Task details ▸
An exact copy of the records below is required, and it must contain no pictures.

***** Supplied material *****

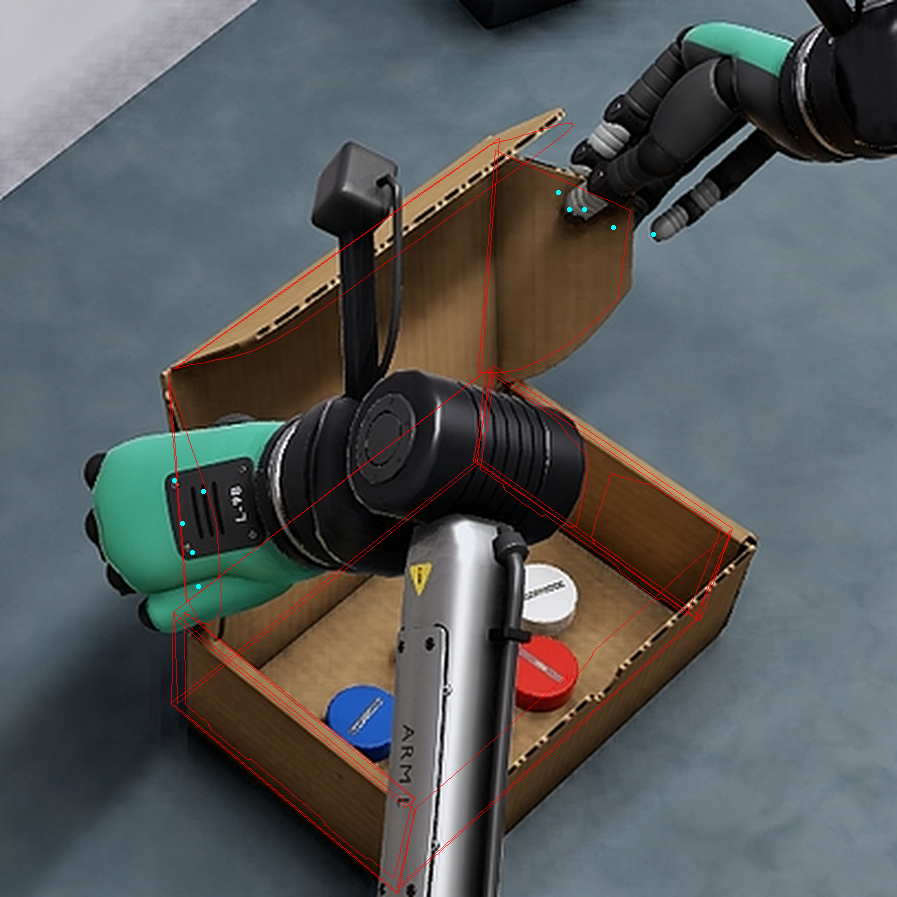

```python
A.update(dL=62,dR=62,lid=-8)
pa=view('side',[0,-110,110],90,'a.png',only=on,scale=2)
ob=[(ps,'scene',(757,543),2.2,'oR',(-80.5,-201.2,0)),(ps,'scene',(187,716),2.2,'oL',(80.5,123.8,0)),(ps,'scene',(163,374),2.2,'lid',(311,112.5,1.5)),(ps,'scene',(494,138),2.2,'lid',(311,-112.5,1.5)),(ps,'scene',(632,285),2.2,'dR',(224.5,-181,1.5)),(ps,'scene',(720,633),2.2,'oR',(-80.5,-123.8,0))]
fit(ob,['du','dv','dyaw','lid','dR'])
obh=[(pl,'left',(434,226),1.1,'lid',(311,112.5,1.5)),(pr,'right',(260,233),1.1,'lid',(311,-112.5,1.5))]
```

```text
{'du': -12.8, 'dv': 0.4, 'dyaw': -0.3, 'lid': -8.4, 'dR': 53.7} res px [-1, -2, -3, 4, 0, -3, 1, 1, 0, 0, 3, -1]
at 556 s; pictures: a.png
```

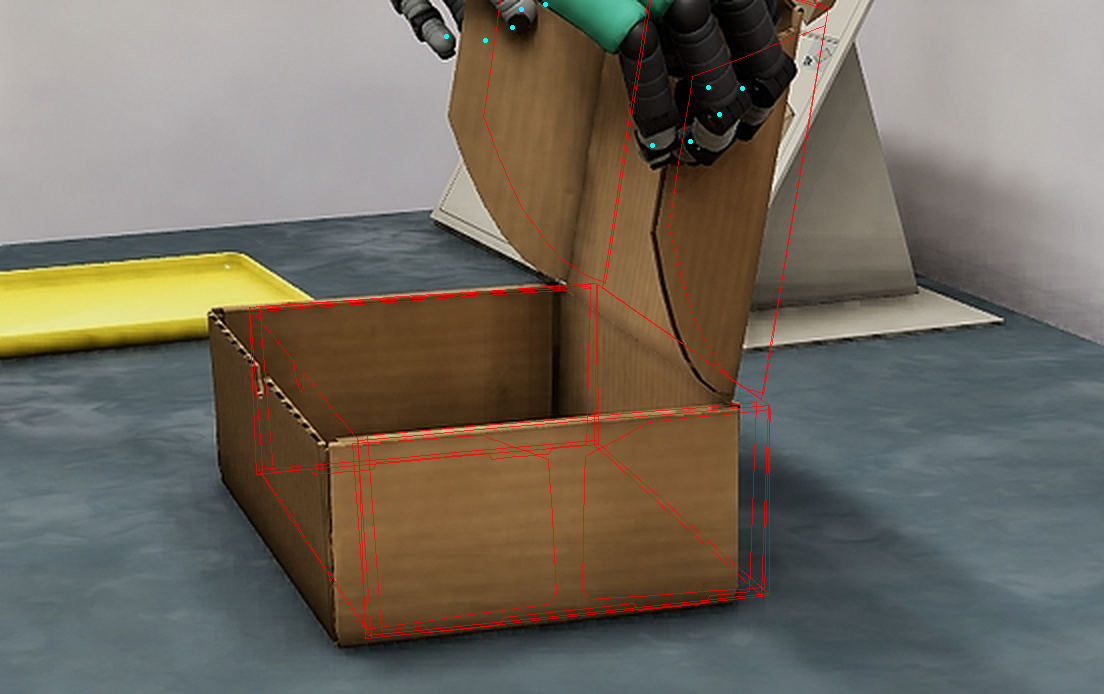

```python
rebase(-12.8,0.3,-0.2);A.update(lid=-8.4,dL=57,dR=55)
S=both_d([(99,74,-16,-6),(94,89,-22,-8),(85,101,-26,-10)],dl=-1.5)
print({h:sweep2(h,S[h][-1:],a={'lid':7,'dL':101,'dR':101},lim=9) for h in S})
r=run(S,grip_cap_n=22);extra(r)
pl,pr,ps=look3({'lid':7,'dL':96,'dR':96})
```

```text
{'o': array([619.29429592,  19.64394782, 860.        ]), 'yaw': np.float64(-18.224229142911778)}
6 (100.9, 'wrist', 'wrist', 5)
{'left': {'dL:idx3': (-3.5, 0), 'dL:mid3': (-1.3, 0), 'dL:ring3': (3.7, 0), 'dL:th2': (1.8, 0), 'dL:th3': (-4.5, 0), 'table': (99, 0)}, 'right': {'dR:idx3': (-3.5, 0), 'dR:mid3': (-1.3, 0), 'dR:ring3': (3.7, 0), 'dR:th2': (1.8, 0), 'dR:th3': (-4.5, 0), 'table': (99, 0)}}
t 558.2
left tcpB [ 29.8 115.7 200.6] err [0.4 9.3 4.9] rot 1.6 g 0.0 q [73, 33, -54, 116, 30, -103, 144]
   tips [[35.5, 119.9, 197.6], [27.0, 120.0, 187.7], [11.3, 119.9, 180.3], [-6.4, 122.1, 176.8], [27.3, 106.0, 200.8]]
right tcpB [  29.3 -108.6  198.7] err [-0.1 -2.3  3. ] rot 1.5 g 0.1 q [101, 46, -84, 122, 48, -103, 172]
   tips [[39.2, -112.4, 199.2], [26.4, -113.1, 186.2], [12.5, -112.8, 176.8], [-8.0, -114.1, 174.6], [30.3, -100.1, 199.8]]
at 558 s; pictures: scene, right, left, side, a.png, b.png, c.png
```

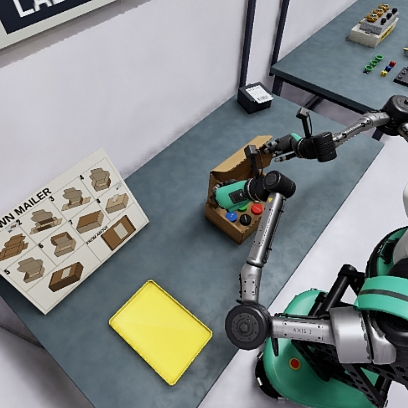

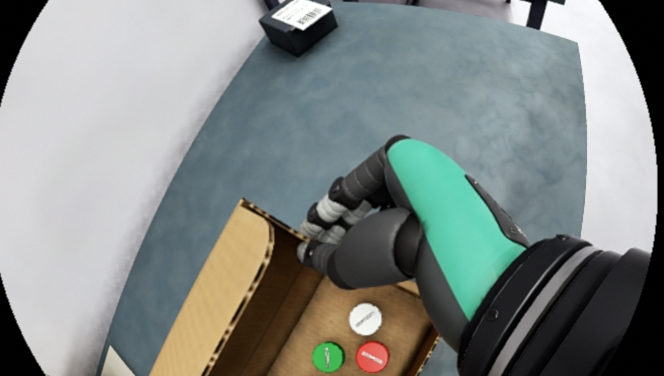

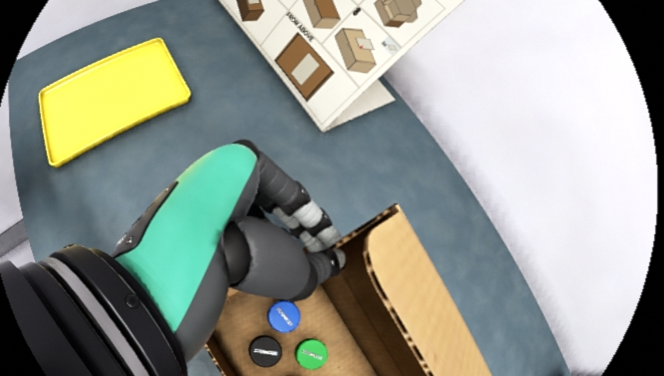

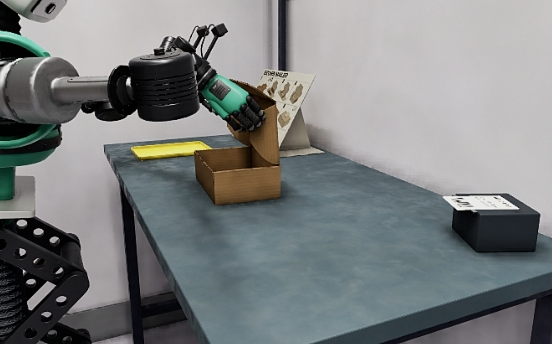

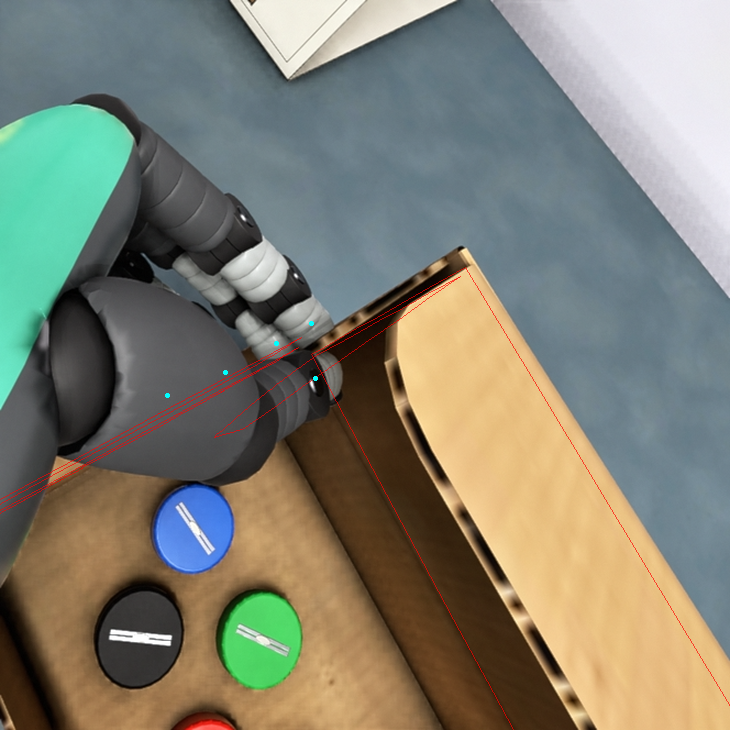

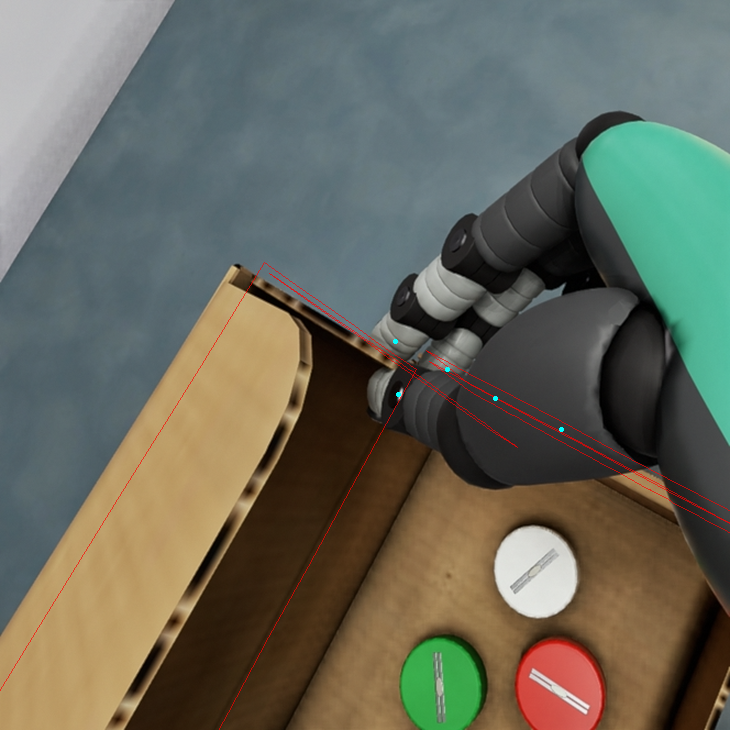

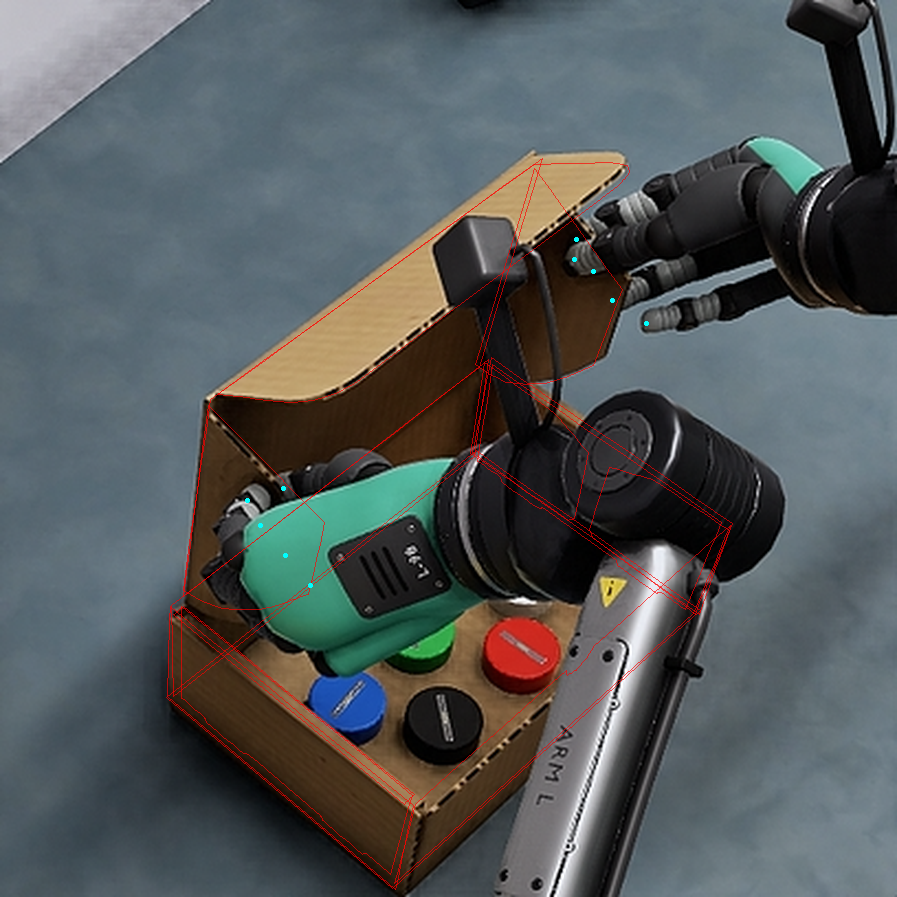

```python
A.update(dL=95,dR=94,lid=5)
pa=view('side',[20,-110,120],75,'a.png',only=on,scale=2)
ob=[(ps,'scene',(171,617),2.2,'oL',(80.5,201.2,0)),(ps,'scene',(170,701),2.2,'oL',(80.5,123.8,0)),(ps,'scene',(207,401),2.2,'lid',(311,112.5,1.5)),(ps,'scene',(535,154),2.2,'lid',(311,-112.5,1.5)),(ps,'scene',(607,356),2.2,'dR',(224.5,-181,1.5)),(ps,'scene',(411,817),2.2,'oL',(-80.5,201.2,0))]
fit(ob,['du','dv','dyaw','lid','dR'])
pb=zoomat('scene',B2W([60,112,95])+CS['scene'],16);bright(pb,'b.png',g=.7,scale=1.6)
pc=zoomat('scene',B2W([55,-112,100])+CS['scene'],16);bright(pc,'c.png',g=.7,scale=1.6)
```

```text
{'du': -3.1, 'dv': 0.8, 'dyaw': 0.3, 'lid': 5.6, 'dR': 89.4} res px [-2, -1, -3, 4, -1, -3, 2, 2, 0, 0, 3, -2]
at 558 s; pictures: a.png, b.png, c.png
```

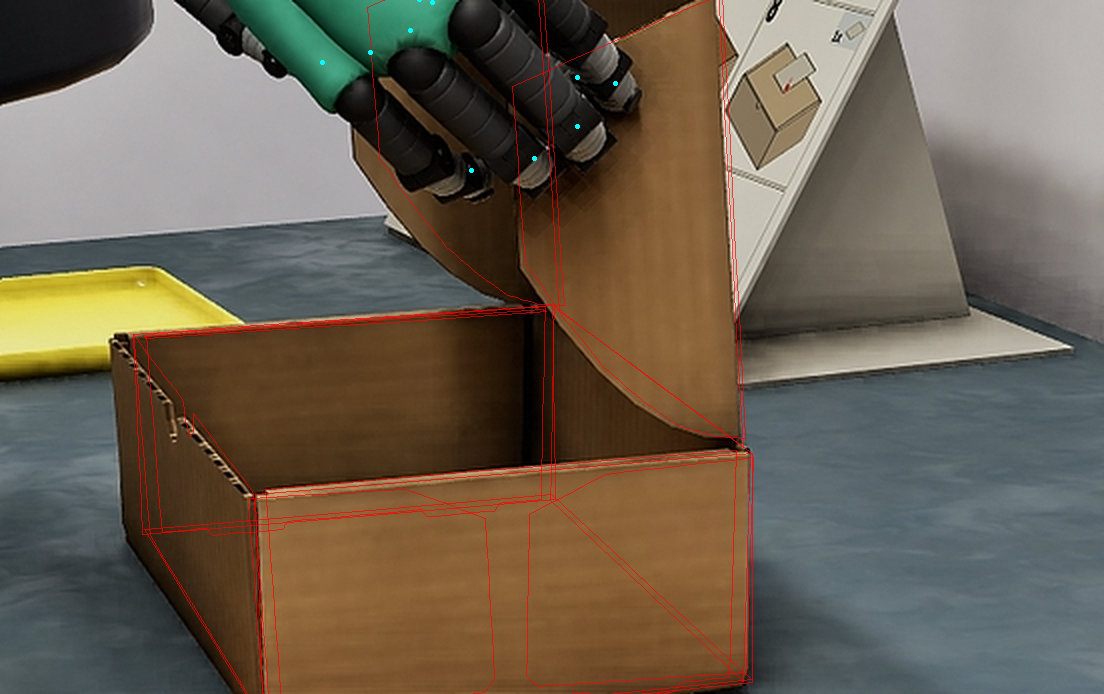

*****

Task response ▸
```python
A.update(dL=62,dR=62,lid=-8)
pa=view('side',[0,-110,110],90,'a.png',only=on,scale=2)
ob=[(ps,'scene',(757,543),2.2,'oR',(-80.5,-201.2,0)),(ps,'scene',(187,716),2.2,'oL',(80.5,123.8,0)),(ps,'scene',(163,374),2.2,'lid',(311,112.5,1.5)),(ps,'scene',(494,138),2.2,'lid',(311,-112.5,1.5)),(ps,'scene',(632,285),2.2,'dR',(224.5,-181,1.5)),(ps,'scene',(720,633),2.2,'oR',(-80.5,-123.8,0))]
fit(ob,['du','dv','dyaw','lid','dR'])
obh=[(pl,'left',(434,226),1.1,'lid',(311,112.5,1.5)),(pr,'right',(260,233),1.1,'lid',(311,-112.5,1.5))]
```

```text
{'du': -12.8, 'dv': 0.4, 'dyaw': -0.3, 'lid': -8.4, 'dR': 53.7} res px [-1, -2, -3, 4, 0, -3, 1, 1, 0, 0, 3, -1]
at 556 s; pictures: a.png
```


```python
rebase(-12.8,0.3,-0.2);A.update(lid=-8.4,dL=57,dR=55)
S=both_d([(99,74,-16,-6),(94,89,-22,-8),(85,101,-26,-10)],dl=-1.5)
print({h:sweep2(h,S[h][-1:],a={'lid':7,'dL':101,'dR':101},lim=9) for h in S})
r=run(S,grip_cap_n=22);extra(r)
pl,pr,ps=look3({'lid':7,'dL':96,'dR':96})
```

```text
{'o': array([619.29429592,  19.64394782, 860.        ]), 'yaw': np.float64(-18.224229142911778)}
6 (100.9, 'wrist', 'wrist', 5)
{'left': {'dL:idx3': (-3.5, 0), 'dL:mid3': (-1.3, 0), 'dL:ring3': (3.7, 0), 'dL:th2': (1.8, 0), 'dL:th3': (-4.5, 0), 'table': (99, 0)}, 'right': {'dR:idx3': (-3.5, 0), 'dR:mid3': (-1.3, 0), 'dR:ring3': (3.7, 0), 'dR:th2': (1.8, 0), 'dR:th3': (-4.5, 0), 'table': (99, 0)}}
t 558.2
left tcpB [ 29.8 115.7 200.6] err [0.4 9.3 4.9] rot 1.6 g 0.0 q [73, 33, -54, 116, 30, -103, 144]
   tips [[35.5, 119.9, 197.6], [27.0, 120.0, 187.7], [11.3, 119.9, 180.3], [-6.4, 122.1, 176.8], [27.3, 106.0, 200.8]]
right tcpB [  29.3 -108.6  198.7] err [-0.1 -2.3  3. ] rot 1.5 g 0.1 q [101, 46, -84, 122, 48, -103, 172]
   tips [[39.2, -112.4, 199.2], [26.4, -113.1, 186.2], [12.5, -112.8, 176.8], [-8.0, -114.1, 174.6], [30.3, -100.1, 199.8]]
at 558 s; pictures: scene, right, left, side, a.png, b.png, c.png
```








```python
A.update(dL=95,dR=94,lid=5)
pa=view('side',[20,-110,120],75,'a.png',only=on,scale=2)
ob=[(ps,'scene',(171,617),2.2,'oL',(80.5,201.2,0)),(ps,'scene',(170,701),2.2,'oL',(80.5,123.8,0)),(ps,'scene',(207,401),2.2,'lid',(311,112.5,1.5)),(ps,'scene',(535,154),2.2,'lid',(311,-112.5,1.5)),(ps,'scene',(607,356),2.2,'dR',(224.5,-181,1.5)),(ps,'scene',(411,817),2.2,'oL',(-80.5,201.2,0))]
fit(ob,['du','dv','dyaw','lid','dR'])
pb=zoomat('scene',B2W([60,112,95])+CS['scene'],16);bright(pb,'b.png',g=.7,scale=1.6)
pc=zoomat('scene',B2W([55,-112,100])+CS['scene'],16);bright(pc,'c.png',g=.7,scale=1.6)
```

```text
{'du': -3.1, 'dv': 0.8, 'dyaw': 0.3, 'lid': 5.6, 'dR': 89.4} res px [-2, -1, -3, 4, -1, -3, 2, 2, 0, 0, 3, -2]
at 558 s; pictures: a.png, b.png, c.png
```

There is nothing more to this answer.